Twelve people, including some of France’s most celebrated cartoonists, were killed on January 7, 2015, when brothers Said and Cherif Kouachi went on a gun rampage at the paper’s offices in Paris.
The perpetrators were killed in the wake of the massacre but 14 alleged accomplices in the attacks, which also targeted a Jewish supermarket, will go on trial in Paris on Wednesday.
The latest Charlie Hebdo cover shows a dozen cartoons first published by the Danish daily Jyllands-Posten in 2005 — and then reprinted by the French weekly in 2006, unleashing a storm of anger across the Muslim world.
The editorial team wrote that now was the right time to republish the cartoons and “essential” as the trial opens.
“We have often been asked since January 2015 to print other caricatures of Mohammed,” it said.
“We have always refused to do so, not because it is prohibited — the law allows us to do so — but because there was a need for a good reason to do it, a reason which has meaning and which brings something to the debate.”
The paper’s willingness to cause offence over a range of controversial issues has made it a champion of free speech for many in France, while others argue it has crossed a line too often.
But the massacre united the country in grief, with the slogan #JeSuisCharlie (I Am Charlie) going viral.

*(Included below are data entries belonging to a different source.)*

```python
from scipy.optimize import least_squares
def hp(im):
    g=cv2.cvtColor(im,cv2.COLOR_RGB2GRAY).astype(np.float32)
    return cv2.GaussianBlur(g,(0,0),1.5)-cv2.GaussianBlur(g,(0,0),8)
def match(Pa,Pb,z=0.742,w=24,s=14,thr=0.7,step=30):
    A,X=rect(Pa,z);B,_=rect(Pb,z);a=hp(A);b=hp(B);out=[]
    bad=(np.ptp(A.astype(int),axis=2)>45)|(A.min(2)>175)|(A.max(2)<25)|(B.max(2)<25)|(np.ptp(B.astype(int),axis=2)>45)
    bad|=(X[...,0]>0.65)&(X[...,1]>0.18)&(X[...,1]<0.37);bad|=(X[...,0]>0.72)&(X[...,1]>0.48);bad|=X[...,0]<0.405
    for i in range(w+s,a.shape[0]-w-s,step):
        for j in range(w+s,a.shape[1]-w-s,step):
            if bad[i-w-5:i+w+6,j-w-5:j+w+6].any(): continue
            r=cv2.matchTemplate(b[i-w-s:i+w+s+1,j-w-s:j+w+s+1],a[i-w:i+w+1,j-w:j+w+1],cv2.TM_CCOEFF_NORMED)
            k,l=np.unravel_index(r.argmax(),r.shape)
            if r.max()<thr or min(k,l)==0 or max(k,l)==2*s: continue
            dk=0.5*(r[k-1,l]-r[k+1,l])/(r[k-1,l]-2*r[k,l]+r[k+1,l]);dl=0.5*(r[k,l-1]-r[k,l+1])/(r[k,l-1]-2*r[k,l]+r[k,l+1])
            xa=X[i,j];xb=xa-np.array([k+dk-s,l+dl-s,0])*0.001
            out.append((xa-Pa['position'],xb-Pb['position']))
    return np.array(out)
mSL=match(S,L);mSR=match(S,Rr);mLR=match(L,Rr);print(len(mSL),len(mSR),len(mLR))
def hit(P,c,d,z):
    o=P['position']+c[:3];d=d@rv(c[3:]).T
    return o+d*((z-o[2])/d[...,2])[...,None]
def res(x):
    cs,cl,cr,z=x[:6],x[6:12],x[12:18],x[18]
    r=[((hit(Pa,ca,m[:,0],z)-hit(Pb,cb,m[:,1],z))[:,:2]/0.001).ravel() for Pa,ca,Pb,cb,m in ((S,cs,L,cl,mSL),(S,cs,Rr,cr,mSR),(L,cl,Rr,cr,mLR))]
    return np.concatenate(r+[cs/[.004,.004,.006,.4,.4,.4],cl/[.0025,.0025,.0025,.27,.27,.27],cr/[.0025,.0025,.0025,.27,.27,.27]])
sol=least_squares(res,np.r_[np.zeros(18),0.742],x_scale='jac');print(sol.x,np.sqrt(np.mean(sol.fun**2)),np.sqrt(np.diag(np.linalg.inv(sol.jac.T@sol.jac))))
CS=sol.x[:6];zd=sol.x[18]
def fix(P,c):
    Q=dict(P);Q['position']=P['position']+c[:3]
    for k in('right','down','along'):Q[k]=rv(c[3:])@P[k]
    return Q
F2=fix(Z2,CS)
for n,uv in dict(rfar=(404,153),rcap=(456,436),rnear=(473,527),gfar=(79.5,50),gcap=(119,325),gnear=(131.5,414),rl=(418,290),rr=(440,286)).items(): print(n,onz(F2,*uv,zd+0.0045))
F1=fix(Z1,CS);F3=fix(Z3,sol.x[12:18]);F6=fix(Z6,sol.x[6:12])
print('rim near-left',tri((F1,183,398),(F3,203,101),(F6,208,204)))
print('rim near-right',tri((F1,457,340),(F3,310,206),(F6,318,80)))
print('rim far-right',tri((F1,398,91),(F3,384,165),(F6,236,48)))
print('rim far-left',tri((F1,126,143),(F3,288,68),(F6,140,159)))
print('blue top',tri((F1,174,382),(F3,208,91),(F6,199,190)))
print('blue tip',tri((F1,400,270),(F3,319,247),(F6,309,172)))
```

“A thousand bravos,” Zineb El Rhazoui, a former journalist for the weekly, said on Twitter, calling the republication of the cartoons a victory “for the right to blasphemy”.
The former director of Charlie Hebdo, Philippe Val, also hailed a “remarkable idea” for defending freedom of thought and expression in the face of “terror”.
In a nuanced response, the president of the French Council of Muslim Worship (CFCM), Mohammed Moussaoui, urged people to “ignore” the cartoons, while condemning violence.